- Directed by: Richard Pryor
- Written by: Richard Pryor
- Produced by: Andy Friendly Bob Parkinson Jeff Scheftel
- Starring: Richard Pryor Paul Mooney
- Cinematography: Joe Epperson Tom Green Dave Landry Kenneth Patterson John Simmons Vince Singletary
- Edited by: Raymond M. Bush
- Music by: Jimmy Jam Terry Lewis
- Production company: Delphi Films
- Distributed by: Columbia Pictures
- Release date: October 28, 1983;
- Running time: 83 minutes
- Language: English

= Richard Pryor: Here and Now =

1983 film by Richard Pryor

Richard Pryor: Here and Now is a 1983 American stand-up comedy concert film starring, written and directed by Richard Pryor. The film was released in the United States on October 28, 1983.

==Synopsis==
The film begins with street interviews of the audience waiting to get inside intercut with footage of Pryor preparing to go onstage. The set relies heavily on crowd work, starting with Pryor's ribbing of latecomers. The audience heckle, cheer, and goad Pryor who usually manages to retain the upper hand. Several audience members simply approach the stage to personally interact with him.

Pryor discusses his trip to Zimbabwe and his experience seeing lions in their natural habitat. He discusses meeting Ronald Reagan at the White House for a screening of Superman III. He reprises his character Mudbone.

At one point, an audience member brings him a cup with a live crab in it. Unfazed, Pryor puts the crab on his stool and starts impersonating it. He eventually hands the crab to a stagehand, vowing to release it back in the ocean.

After discussing his nascent sobriety, he performs an extended impersonation of being drunk. He laments being reminded of women he slept with and things he did while high. He recalls a drug user from his childhood, and then imitates shooting heroin. His set ends with a brief meditation on using the bathroom while being famous.

==Production==
The massive success of Live on the Sunset Strip in 1982 prompted Columbia Pictures to throw $40 million at Richard Pryor for a five-year production deal. He formed Indigo Productions and hired Jim Brown to run it. They previously worked together when Brown ran out of money in the Philippines while producing Pacific Inferno (1979). Pryor provided the emergency funds necessary to finish the film. After Pryor's 1980 suicide attempt, Brown was instrumental in Pryor's recovery and held his power of attorney.

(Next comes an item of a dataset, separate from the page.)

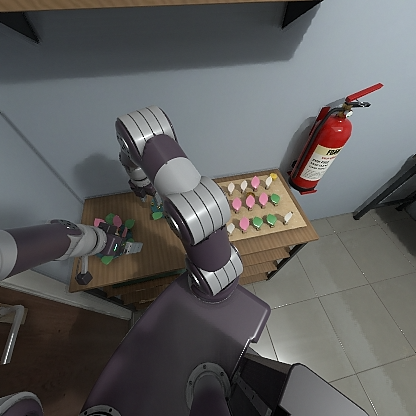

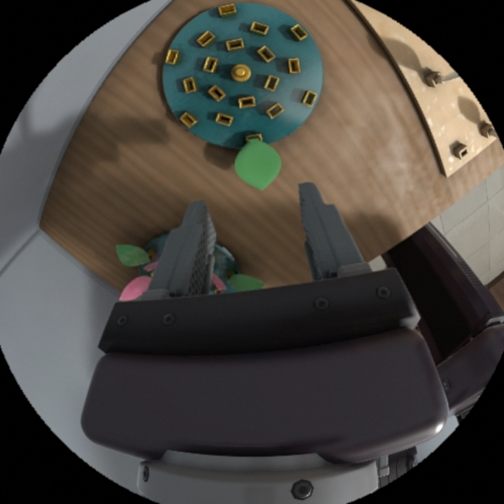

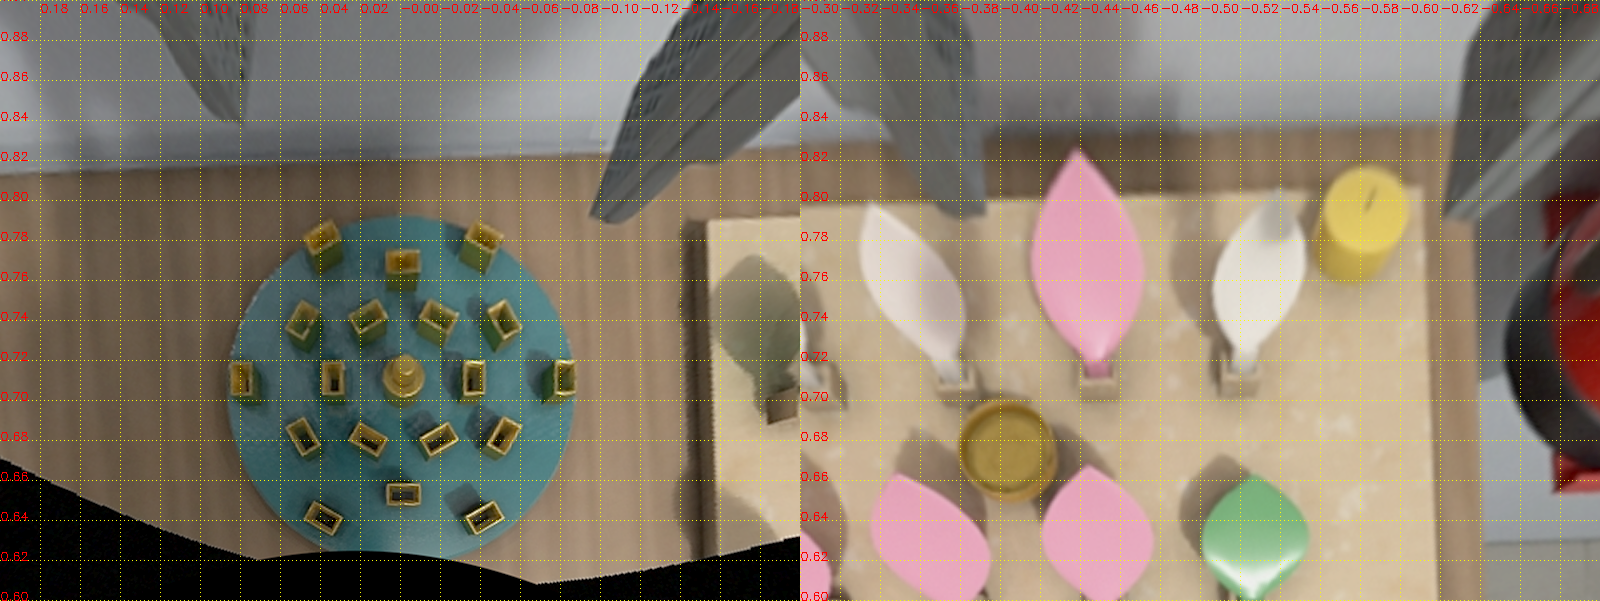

Brown wanted to replicate the eclectic productions of Desilu with Black talent. Pryor was largely disinterested, and Here and Now was the only film Indigo actually produced before Brown was fired.

In Live on the Sunset Strip, Pryor claims to be newly sober. In Here and Now, he says he has not had drugs or alcohol for seven months, which would imply a relapse of some kind. Pryor habitually lied about his sobriety and drug use.

==Soundtrack==
The stand-up comedy album Here and Now was released by Warner Records. Recorded at Saenger Theatre in New Orleans, Louisiana, it was released alongside the film.

==Critical reception==
The film received mostly positive reviews from critics. Janet Maslin of The New York Times said in her review, "Together with his relentlessly bawdy wit and his brilliant physical mimicry, this makes him a concert performer of seemingly endless range."

Film critic Roger Ebert rated the film four out of four stars and wrote, "Pryor works off issues and subjects that are absolutely current, and he addresses them with a humor that is aimed so well, we duck." One critic described Pryor's nuanced impersonation of a heroin user as "both hilarious and poignant" and a highlight of the set. Here and Now has been described as Pryor's "most compelling" concert film where the performer is in "peak form".

Negative views of the film see Pryor as a pallid echo of his former self, a "man who once possessed genius". In Bright Lights Film Journal, the comedian in Here and Now is described as a "laundered Pryor" who is unable to pull off his former act.

The film scores 86% on Rotten Tomatoes based on seven reviews.